9. Berberian Sound Studio
FF2012
Set in the rarefied world of an Italian post-production studio in the 1970s, Peter Strickland’s mannered Lynchian meta-movie conjures an unseen film-within-a-film entirely from the sounds that English acoustic engineer Gilderoy (Toby Jones) creates with his analogue equipment and a small crew of foley artists. As the misogyny onscreen bleeds into the workspace, Gilderoy’s own complicit part in the film comes into sharp focus, and his English reserve and linguistic isolation are revealed to be mere psychogenic fugue from a crueller, harsher reality. Berberian Sound Studio is less a horror movie than a hermetic investigation of the blood, sweat and moral compromise that go into making one.
8. The Devil’s Backbone
FF2001
Guillermo del Toro’s The Devil’s Backbone does for the ghost story what his later, equally excellent Pan’s Labyrinth (which opened FF2006) does for the dark fairytale.

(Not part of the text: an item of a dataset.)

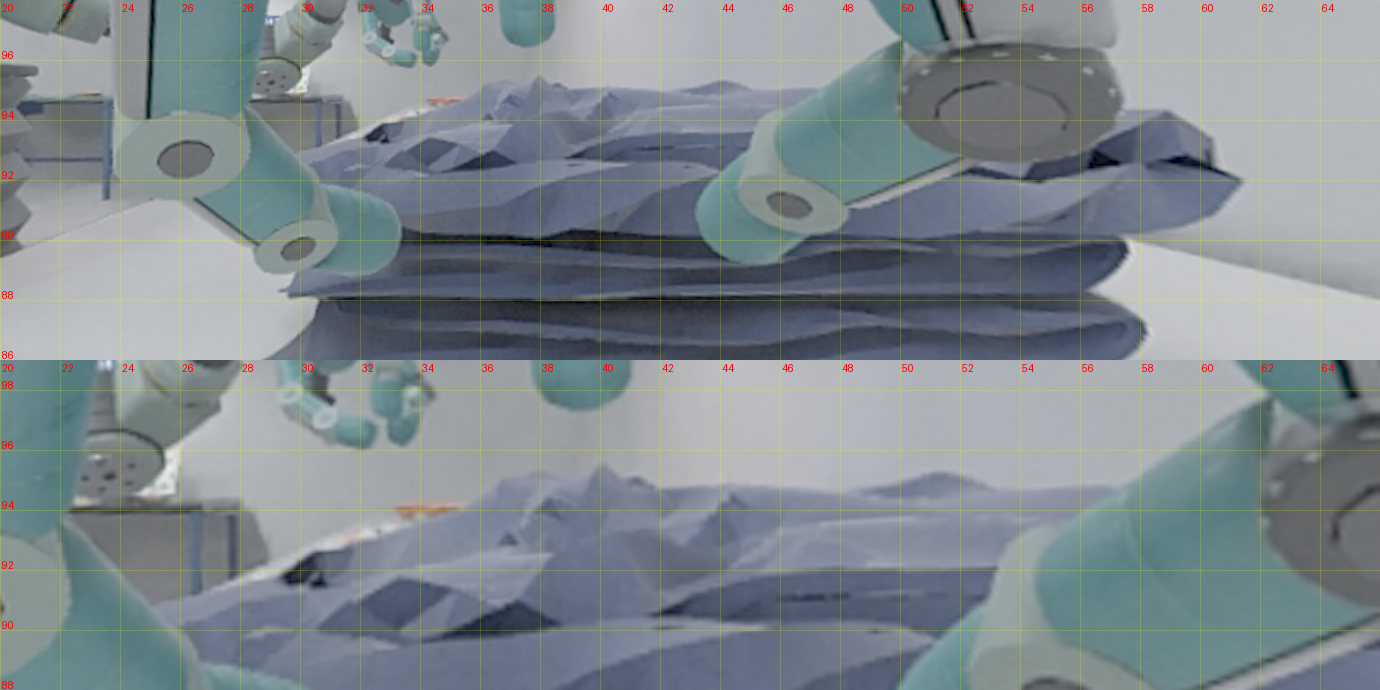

Both films in this diptych use the popular forms of genre to adumbrate both the particular horrors of the Spanish Civil War, and the more general conflict between the forces of fascism and freedom. As a ghost story, The Devil’s Backbone is impeccable, its watery spectre perhaps the best ever realised on screen and a compelling counterargument to those who automatically dismiss CGI – but it is as historical allegory that the film really distinguishes itself, tying its horrors to something all too real.
7. Martyrs
FF2008
Born out of writer/director Pascal Laugier’s deep depression, Martyrs hits the ground running with a breathless, bloody mash-up of different horror subgenres (home invasion, ghost story, psychodrama, torture porn) while also thoroughly confounding our sympathies for its two young female leads (Marjana Alaoui, Mylène Jampanoï), before finally setting on a more meditative contemplation of suffering. As such, this most confronting of films is all at once a wrong-footing showcase of extreme horror modes, and an interrogation of our own motives in willingly witnessing such excess. Regardless of whether there was any truth to the rumour that one FrightFester had to retreat to the toilets to vomit, there is no question that this is a very strong film – but it is also reaching towards something intensely transcendent, even spiritual, in all its depravities, even if it positions the voyeuristic filmgoer as excluded from any real enlightenment. There is nothing else quite like it.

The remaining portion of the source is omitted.